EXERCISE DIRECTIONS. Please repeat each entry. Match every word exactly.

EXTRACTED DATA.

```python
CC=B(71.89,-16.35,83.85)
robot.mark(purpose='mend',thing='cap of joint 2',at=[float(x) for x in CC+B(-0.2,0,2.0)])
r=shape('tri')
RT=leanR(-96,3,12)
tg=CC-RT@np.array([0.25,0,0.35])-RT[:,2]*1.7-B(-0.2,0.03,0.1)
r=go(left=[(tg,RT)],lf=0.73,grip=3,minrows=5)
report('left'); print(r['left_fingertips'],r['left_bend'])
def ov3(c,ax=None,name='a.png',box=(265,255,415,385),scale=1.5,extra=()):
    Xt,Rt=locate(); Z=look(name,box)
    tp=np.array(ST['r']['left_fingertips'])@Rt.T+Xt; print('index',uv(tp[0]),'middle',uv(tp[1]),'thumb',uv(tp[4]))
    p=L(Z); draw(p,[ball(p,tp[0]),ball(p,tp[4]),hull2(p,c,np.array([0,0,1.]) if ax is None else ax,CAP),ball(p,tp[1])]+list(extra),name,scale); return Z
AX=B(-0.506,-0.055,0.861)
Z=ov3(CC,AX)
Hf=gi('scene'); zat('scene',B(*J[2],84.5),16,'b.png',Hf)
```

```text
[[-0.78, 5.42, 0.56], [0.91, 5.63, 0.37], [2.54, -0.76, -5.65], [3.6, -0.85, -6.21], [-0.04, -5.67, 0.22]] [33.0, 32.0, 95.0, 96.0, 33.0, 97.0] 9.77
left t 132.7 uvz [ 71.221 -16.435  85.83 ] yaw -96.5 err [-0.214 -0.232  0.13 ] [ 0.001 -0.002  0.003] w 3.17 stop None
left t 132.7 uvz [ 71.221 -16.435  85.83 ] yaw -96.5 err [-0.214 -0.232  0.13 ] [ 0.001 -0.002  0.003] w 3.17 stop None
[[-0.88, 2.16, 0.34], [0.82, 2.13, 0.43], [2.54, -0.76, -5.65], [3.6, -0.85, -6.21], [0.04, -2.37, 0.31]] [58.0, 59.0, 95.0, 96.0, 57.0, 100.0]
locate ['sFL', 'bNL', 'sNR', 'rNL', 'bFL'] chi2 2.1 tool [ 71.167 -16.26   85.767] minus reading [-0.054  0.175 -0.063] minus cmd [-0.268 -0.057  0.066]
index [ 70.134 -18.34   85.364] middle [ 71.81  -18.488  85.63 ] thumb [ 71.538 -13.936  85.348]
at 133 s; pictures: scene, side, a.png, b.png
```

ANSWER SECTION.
```python
CC=B(71.89,-16.35,83.85)
robot.mark(purpose='mend',thing='cap of joint 2',at=[float(x) for x in CC+B(-0.2,0,2.0)])
r=shape('tri')
RT=leanR(-96,3,12)
tg=CC-RT@np.array([0.25,0,0.35])-RT[:,2]*1.7-B(-0.2,0.03,0.1)
r=go(left=[(tg,RT)],lf=0.73,grip=3,minrows=5)
report('left'); print(r['left_fingertips'],r['left_bend'])
def ov3(c,ax=None,name='a.png',box=(265,255,415,385),scale=1.5,extra=()):
    Xt,Rt=locate(); Z=look(name,box)
    tp=np.array(ST['r']['left_fingertips'])@Rt.T+Xt; print('index',uv(tp[0]),'middle',uv(tp[1]),'thumb',uv(tp[4]))
    p=L(Z); draw(p,[ball(p,tp[0]),ball(p,tp[4]),hull2(p,c,np.array([0,0,1.]) if ax is None else ax,CAP),ball(p,tp[1])]+list(extra),name,scale); return Z
AX=B(-0.506,-0.055,0.861)
Z=ov3(CC,AX)
Hf=gi('scene'); zat('scene',B(*J[2],84.5),16,'b.png',Hf)
```

```text
[[-0.78, 5.42, 0.56], [0.91, 5.63, 0.37], [2.54, -0.76, -5.65], [3.6, -0.85, -6.21], [-0.04, -5.67, 0.22]] [33.0, 32.0, 95.0, 96.0, 33.0, 97.0] 9.77
left t 132.7 uvz [ 71.221 -16.435  85.83 ] yaw -96.5 err [-0.214 -0.232  0.13 ] [ 0.001 -0.002  0.003] w 3.17 stop None
left t 132.7 uvz [ 71.221 -16.435  85.83 ] yaw -96.5 err [-0.214 -0.232  0.13 ] [ 0.001 -0.002  0.003] w 3.17 stop None
[[-0.88, 2.16, 0.34], [0.82, 2.13, 0.43], [2.54, -0.76, -5.65], [3.6, -0.85, -6.21], [0.04, -2.37, 0.31]] [58.0, 59.0, 95.0, 96.0, 57.0, 100.0]
locate ['sFL', 'bNL', 'sNR', 'rNL', 'bFL'] chi2 2.1 tool [ 71.167 -16.26   85.767] minus reading [-0.054  0.175 -0.063] minus cmd [-0.268 -0.057  0.066]
index [ 70.134 -18.34   85.364] middle [ 71.81  -18.488  85.63 ] thumb [ 71.538 -13.936  85.348]
at 133 s; pictures: scene, side, a.png, b.png
```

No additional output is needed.